La réalité du mariage sacramental, son lien avec l’alliance du Christ avec son Eglise, sa signification théologique, sa proximité avec l’Eucharistie n’étaient pas non plus à l’ordre du jour. C’est toute la doctrine – de la grâce, de la Rédemption, de la justice de Dieu et même de sa miséricorde infinie – qui est ici passée sous silence. Car la miséricorde de Dieu n’est pas sans conditions, du côté des hommes du moins, et c’est finalement faire insulte à leur liberté de dire qu’ils peuvent faire comme si leur engagement définitif et validé par Dieu lui-même n’est pas si important.
Le cardinal Raymond Burke a réagi très vivement aux propos du cardinal Kasper lors d’une conférence de presse téléphonée, mardi. Il a qualifié d’« outrageante » l’idée que toute critique adressée à Kasper est une critique du pape François. « Le pape n’a pas la laryngite. Le pape n’est pas muet. Il peut parler pour son propre compte. Si c’est ceci qu’il veut, il le dira. »
Le cardinal a ajouté que quelles que soient les opinions du pape François sur le fait de laisser accéder les divorcés « remariés » à la communion, on ne pouvait l’accepter parce que lui, comme tous les évêques et les cardinaux, « est tenu à l’obéissance à la foi ».

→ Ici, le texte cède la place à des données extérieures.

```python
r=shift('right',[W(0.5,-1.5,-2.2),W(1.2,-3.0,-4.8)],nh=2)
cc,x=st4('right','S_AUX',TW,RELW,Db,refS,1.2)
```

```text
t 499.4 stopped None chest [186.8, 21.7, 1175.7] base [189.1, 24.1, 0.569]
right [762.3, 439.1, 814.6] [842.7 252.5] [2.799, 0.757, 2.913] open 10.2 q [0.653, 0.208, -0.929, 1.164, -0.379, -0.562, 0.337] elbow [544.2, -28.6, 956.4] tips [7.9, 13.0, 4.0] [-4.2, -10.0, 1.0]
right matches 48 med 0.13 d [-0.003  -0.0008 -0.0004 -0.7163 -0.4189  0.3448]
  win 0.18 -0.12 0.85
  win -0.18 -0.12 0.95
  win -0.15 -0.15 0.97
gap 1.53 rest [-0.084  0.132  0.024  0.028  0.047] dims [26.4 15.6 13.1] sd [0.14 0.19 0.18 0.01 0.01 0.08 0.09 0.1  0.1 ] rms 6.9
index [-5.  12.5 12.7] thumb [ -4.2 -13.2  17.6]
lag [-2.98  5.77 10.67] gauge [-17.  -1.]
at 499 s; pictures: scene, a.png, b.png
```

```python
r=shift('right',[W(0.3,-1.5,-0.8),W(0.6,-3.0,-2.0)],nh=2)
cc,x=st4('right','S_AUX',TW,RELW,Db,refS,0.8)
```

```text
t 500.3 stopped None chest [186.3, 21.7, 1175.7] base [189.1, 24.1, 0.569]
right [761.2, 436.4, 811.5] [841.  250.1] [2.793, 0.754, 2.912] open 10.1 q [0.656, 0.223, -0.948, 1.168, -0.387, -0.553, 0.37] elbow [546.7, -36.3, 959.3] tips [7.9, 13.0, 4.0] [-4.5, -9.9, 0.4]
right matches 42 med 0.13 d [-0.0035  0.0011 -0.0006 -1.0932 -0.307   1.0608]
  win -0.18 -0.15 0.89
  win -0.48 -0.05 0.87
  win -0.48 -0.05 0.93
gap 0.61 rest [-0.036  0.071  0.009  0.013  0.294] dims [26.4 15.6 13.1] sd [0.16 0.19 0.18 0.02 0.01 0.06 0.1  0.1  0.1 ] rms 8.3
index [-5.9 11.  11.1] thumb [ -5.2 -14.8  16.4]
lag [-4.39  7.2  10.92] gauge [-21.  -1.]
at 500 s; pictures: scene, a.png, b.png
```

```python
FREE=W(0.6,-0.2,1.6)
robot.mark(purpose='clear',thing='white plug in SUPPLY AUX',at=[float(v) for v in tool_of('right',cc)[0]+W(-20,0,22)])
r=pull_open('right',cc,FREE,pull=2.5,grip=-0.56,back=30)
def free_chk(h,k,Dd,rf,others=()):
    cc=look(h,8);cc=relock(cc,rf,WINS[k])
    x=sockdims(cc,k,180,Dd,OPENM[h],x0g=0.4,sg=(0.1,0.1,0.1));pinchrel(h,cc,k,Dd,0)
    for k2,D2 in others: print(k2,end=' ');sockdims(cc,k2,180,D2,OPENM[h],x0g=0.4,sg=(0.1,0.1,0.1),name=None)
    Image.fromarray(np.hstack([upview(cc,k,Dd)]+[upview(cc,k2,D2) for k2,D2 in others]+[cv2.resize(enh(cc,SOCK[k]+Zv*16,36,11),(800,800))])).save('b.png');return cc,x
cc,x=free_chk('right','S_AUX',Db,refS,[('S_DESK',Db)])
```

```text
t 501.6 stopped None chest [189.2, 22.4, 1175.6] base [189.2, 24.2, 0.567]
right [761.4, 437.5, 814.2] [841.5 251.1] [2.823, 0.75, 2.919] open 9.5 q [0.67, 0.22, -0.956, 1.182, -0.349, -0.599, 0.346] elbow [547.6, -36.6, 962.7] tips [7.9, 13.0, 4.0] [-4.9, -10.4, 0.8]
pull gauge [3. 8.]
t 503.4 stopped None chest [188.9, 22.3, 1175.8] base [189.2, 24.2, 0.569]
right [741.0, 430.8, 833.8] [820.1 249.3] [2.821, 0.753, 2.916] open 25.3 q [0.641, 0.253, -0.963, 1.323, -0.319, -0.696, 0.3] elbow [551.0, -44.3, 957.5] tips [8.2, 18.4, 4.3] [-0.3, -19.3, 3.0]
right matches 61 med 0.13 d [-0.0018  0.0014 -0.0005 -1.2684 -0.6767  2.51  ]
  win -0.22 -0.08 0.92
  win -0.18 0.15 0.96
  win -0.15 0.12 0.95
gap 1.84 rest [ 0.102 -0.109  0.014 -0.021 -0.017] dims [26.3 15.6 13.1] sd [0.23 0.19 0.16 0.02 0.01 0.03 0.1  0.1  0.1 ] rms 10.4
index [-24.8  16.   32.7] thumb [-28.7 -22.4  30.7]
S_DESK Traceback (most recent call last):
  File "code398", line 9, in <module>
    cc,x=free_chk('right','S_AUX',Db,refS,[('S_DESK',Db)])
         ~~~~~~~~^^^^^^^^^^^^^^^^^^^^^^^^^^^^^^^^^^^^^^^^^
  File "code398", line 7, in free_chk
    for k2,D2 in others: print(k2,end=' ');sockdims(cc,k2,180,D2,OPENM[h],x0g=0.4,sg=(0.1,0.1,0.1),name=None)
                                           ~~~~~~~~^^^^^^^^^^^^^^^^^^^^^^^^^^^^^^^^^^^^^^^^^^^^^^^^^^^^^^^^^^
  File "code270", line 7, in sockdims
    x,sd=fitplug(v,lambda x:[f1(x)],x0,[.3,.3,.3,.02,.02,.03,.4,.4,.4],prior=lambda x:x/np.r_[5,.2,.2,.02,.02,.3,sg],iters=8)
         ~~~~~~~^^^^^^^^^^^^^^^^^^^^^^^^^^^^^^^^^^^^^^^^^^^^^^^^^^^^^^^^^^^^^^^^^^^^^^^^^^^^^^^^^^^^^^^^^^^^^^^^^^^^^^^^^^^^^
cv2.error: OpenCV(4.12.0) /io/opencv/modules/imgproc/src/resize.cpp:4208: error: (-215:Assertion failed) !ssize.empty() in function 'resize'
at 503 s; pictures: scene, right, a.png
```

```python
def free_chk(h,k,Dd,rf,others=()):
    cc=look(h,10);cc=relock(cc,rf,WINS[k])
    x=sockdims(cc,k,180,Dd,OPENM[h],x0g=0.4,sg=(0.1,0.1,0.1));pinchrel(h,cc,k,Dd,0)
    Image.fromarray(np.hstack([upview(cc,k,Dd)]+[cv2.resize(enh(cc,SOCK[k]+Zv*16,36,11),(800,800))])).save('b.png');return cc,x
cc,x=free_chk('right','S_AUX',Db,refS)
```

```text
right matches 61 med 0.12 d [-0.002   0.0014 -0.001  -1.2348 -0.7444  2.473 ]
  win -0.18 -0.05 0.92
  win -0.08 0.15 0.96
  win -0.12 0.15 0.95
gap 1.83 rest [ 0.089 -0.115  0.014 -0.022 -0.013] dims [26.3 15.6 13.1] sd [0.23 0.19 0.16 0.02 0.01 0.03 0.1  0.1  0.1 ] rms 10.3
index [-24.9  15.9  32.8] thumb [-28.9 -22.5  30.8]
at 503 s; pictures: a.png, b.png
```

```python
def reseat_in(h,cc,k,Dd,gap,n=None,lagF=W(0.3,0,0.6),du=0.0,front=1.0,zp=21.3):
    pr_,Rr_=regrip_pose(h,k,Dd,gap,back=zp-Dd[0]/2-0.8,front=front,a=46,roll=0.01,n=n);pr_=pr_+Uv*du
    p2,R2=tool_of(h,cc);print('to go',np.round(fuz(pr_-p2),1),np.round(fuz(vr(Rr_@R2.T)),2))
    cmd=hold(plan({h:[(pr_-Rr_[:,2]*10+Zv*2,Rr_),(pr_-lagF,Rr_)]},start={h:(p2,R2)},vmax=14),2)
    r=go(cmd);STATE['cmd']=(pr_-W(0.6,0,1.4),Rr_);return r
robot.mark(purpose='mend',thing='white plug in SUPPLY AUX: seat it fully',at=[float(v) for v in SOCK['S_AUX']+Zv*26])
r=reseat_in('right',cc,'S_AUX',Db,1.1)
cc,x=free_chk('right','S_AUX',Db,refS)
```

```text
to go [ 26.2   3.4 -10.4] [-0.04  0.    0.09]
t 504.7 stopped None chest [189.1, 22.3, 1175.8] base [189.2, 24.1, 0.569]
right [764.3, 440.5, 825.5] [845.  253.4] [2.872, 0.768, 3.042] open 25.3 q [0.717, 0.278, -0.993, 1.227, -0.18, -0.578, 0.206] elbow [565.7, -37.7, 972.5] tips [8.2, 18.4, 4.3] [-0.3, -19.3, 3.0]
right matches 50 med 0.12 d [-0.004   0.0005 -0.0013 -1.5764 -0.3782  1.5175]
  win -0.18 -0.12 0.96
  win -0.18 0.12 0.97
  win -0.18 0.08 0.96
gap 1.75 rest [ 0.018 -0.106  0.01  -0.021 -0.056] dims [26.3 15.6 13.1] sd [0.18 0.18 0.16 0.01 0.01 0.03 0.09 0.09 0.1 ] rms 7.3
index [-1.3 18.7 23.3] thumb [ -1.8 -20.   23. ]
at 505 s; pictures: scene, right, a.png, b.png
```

Pour le reste, il faut se reporter au livre Demeurer dans la vérité du Christ : il est remarquable. Aux cinq cardinaux – Brandmüller, Müller, Caffarra, De Paolis et Burke lui-même – s’y ajoutent des spécialistes de l’histoire et même de l’histoire orthodoxe. Ils essaient loyalement d’interpréter les propositions du cardinal Kasper de la manière la plus bienveillante, en voyant si elles peuvent de près ou de loin correspondre à une interprétation juste. Leur réponse est « non ». Ils expliquent pourquoi. En attendant de le finir, et sans déprécier les contributions plus techniques, je vous signale d’ores et déjà la hauteur de vue et la profondeur magnifique du texte du cardinal Caffarra.
Et, oui, tous ces auteurs s’appuient sur les paroles de l’Evangile, sur l’enseignement certain, serein, d’autorité, donné par Jésus lui-même sur le mariage et sur le bien de l’homme – à une époque où il semblait à tous impensable.
Cela dit bien la grande importance et la gravité de ce combat qui se mène désormais à armes nues. Il s’agit de savoir s’il faut « contextualiser » les paroles du Christ, ou les écouter et les suivre parce qu’Il est la Vérité et la Vie.